Introduction

1. Introduction to Neurophysiome

Understanding the fundamental relationship between neuron structure and function has long been an important goal in neuroscience. At all scales of analysis, the roles that geometric shapes and spatial interrelationships play in determining the functional abilities and constraints on brain activity are of paramount consideration. Currently most modeling and simulations of the electrical properties of neurons and their dendrites are carried out at a relatively coarse scale, reflecting numerous simplifying assumptions about the structure of dendrites. Such studies do not account for the small-scale heterogeneity in dendritic structure and composition that are apparent at the level of electron microscopy. Even our understanding of the electrical differences between spiny and non-spiny dendrites may be incomplete due to an over-reliance on simplified models.

The goal of this project is to bring together an interdisciplinary collaboration comprised of computer scientists, mathematicians, and neurobiologists to bring new reconstruction and computational tools to bear on some of the most fundamental, outstanding questions in cellular neuroscience. Specific goals include:

  • Constructing a scalable software framework for conducting multiscale and spatially realistic electrical simulations of neuronal activity.
  • Analyze how differences in head size, neck construction, surface area, and intracellular organelles impact spine electrical activity.
  • Investigate the role of active conductances both within spines and along dendritic shafts and examine how heterogeneity in the distribution of ion channels impacts dendritic signaling.
  • Use 3-D electrodiffusion models to determine the significance of variable ionic concentration gradients, especially in thin processes like spines and also in non-uniform geometries. This is largely overlooked in simpler models of spiny dendrites.
  • Enhance our understanding of the role of dendritic spines. Many roles have been proposed, including increasing axonal connectivity, electrical compartmentalization, and biochemical and calcium compartmentalization. We also seek to understand the functional consequences of heterogeneity and plasticity in spine geometries.
Figure: scales of neuronal modeling. Black arrowheads indicate synaptic input sites. Blue arrows indicate output sites.

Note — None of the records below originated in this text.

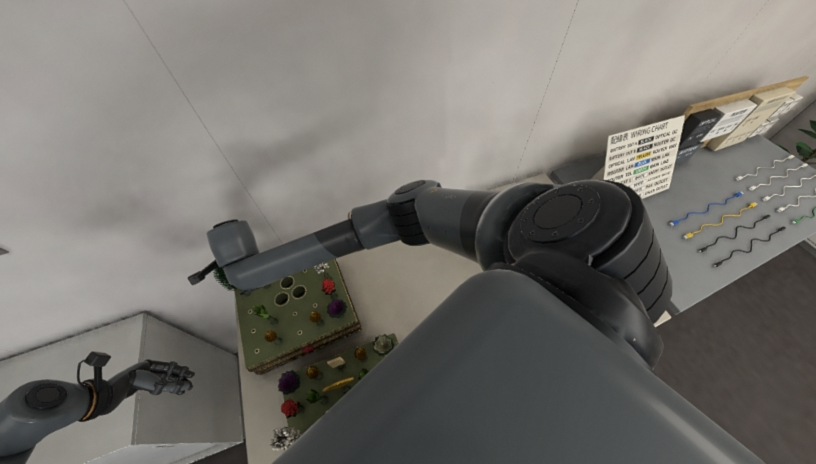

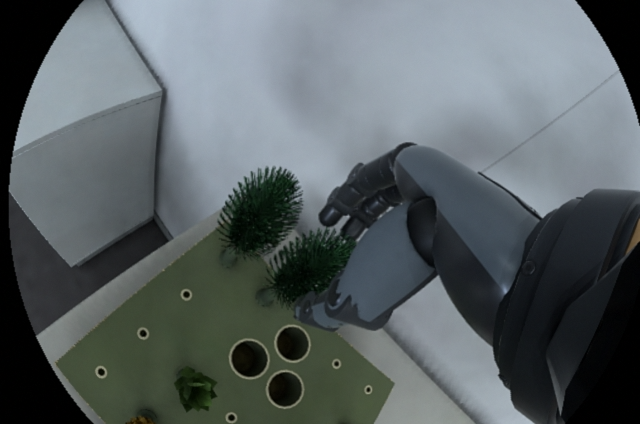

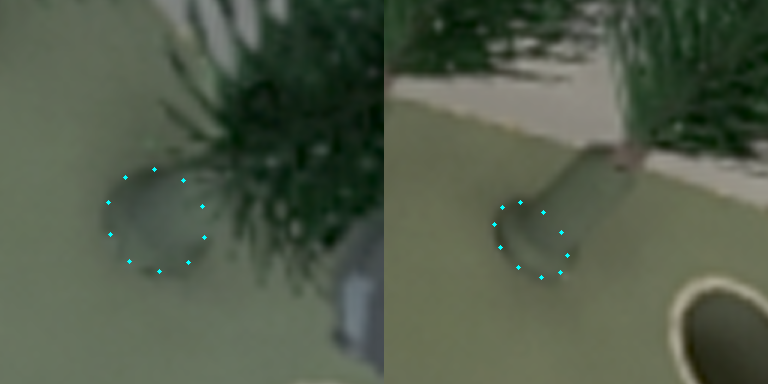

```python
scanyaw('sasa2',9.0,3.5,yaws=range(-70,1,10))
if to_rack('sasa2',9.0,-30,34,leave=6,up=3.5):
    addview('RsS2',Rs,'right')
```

  1. Model of a neuron as a single compartment.
  2. Ball-and-stick neuron model represents dendritic tree as long 1-D cable.
  3. 1-D, branched multi-compartment model of a CA1 pyramidal neuron with entire dendritic tree (hundreds of microns long).
  4. Realistic 3-D dendritic segment with spines reconstructed from serial section electron microscopy (5-6 microns long).
  5. Cube of fully reconstructed neuropil (~6 microns on a side). Axons in red; dendrites in gray.